会所に勤める小者に茶を運ばせると、宗形善蔵は鳴海の真っ正面に座った。
「彦十郎家のご当主が変わられたというのは黄山殿から伺っていたのですが、お目もじする機会がございませぬ故、失礼致しました」
そう述べると、善蔵は懐に手を差し込み、袱紗の包みを取り出してすっと鳴海の前に差し出した。
「どうぞ、養泉様と縫殿助様への御香華として、お納め下さいませ」
「かたじけない」
鳴海も軽く頭を下げて袱紗を手にすると、ずしりと掌に重みを感じた。三十匁ほどはあるのではないか。思わず顔を上げて善蔵をまじまじと見つめる。
「天保小判ゆえ、多少は彦十郎家の皆様のお役に立ちましょう」
さらりと、善蔵は述べた。
「さすが善蔵殿。今でも天保小判をお持ちでいらっしゃるとは」
心の底から感心したように、黄山が横から袱紗に視線を向けた。二人の会話の意味への理解が追いつかず、鳴海は黄山へ助けの視線を向ける。
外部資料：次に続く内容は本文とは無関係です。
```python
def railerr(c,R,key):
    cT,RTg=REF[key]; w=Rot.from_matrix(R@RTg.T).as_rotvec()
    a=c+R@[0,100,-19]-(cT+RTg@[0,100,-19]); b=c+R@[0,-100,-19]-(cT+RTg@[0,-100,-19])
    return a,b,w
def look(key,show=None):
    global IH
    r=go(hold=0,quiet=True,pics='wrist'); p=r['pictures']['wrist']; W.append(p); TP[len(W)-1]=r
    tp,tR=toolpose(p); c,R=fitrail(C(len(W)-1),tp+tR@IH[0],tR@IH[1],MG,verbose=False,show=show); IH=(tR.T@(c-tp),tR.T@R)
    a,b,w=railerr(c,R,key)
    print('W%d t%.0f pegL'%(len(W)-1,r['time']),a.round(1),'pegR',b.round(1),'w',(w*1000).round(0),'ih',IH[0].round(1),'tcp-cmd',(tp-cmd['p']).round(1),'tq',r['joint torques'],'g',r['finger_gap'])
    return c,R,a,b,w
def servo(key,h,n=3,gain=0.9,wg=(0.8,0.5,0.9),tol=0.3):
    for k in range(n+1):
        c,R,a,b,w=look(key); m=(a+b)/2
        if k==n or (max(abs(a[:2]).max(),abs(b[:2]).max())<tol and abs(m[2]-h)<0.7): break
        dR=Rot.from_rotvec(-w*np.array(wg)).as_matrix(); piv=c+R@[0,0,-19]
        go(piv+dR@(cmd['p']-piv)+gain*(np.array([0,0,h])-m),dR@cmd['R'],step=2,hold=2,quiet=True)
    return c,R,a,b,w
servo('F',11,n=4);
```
「まあ、後ほど天保小判の意味についてはご講釈申し上げましょう。鳴海様は度量の広いお方。金子の詳細についても抵抗があまりないとお見受け致しました故」
黄山の説明に、鳴海は眉を顰めた。
「銭は銭であろう。我らとて、扶持米だけで生業を立てられるわけではない」
その言葉を聞いた善蔵が、ふっと息を吐いた。
「……なるほど。黄山殿が私めを引き合わせようとお考えのだけのことはありますな」
軽く揶揄を込められたような気もしたが、善蔵の顔は穏やかである。
ここだけの話だが、と善蔵は声を低くした。
「某郡代のお方などは、『幕府の天保の改革の方針に背く』と仰り、我らを目の敵に致します故、ほとほと閉口しておりまする」
あけすけな物言いに、鳴海も苦笑せざるを得なかった。善蔵の言う「某郡代」とは、どう考えても和左衛門を指しているに違いない。
「……聞かなかったことにしておこう」
鳴海の返答を聞くと、善蔵は笑みをこぼした。
黄山によると、宗形善蔵は代々針道に住みついている古豪なのだという。この地に土着したのは平安の時代と伝えられているというから、郷士の中でもかなり古い家柄だなのだった。その頃は一介の百姓に過ぎなかったのが、天正年間の伊達政宗の「小手森城の撫で斬り」の際に伊達氏に帰属した折、政宗の諱字を頂戴して「宗形」の姓を名乗ることを許されたという。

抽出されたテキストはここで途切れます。